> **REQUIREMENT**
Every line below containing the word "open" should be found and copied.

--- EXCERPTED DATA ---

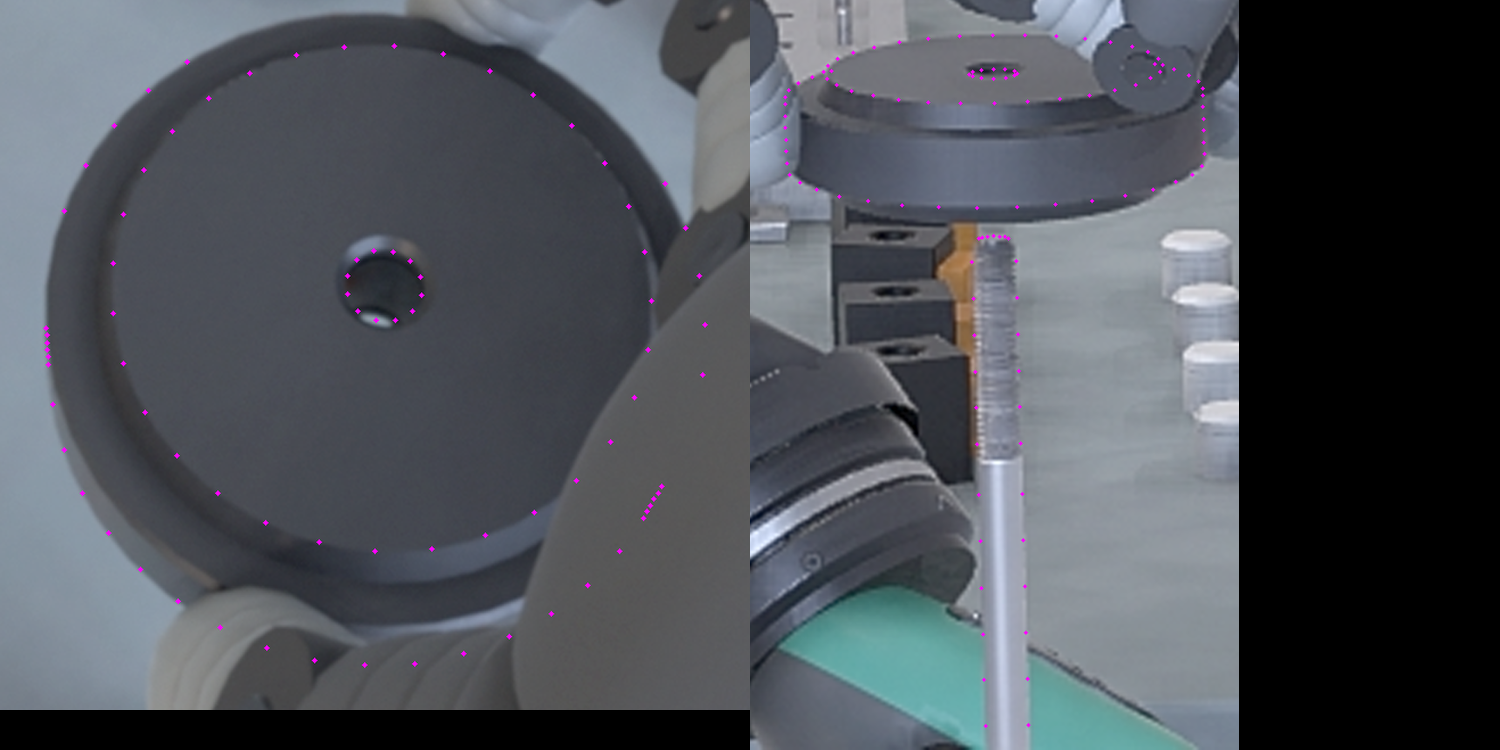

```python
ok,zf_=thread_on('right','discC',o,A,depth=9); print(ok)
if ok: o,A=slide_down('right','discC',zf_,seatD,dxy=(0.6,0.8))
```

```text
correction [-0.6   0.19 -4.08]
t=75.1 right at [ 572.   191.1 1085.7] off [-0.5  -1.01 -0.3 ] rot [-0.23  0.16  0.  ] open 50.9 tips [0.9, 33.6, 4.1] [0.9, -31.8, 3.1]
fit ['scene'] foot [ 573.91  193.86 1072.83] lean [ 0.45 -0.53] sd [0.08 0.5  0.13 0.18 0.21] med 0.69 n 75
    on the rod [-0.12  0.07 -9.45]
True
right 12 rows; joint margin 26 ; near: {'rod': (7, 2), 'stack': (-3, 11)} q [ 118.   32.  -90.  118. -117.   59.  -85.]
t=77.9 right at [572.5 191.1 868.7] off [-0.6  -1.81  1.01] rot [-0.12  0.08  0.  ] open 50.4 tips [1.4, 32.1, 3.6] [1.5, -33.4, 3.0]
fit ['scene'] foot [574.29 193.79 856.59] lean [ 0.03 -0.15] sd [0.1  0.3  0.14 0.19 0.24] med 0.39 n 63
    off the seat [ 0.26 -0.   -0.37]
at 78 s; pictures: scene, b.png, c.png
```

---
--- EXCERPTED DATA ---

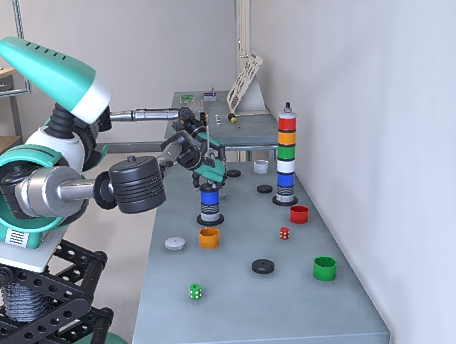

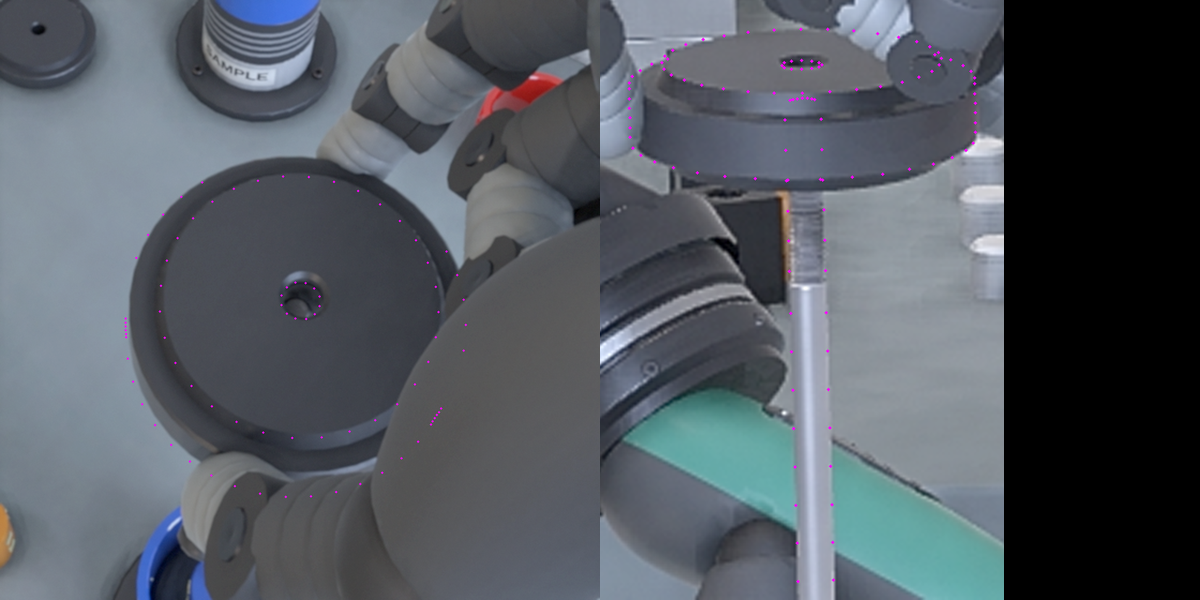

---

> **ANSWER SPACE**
t=75.1 right at [ 572.   191.1 1085.7] off [-0.5  -1.01 -0.3 ] rot [-0.23  0.16  0.  ] open 50.9 tips [0.9, 33.6, 4.1] [0.9, -31.8, 3.1]
t=77.9 right at [572.5 191.1 868.7] off [-0.6  -1.81  1.01] rot [-0.12  0.08  0.  ] open 50.4 tips [1.4, 32.1, 3.6] [1.5, -33.4, 3.0]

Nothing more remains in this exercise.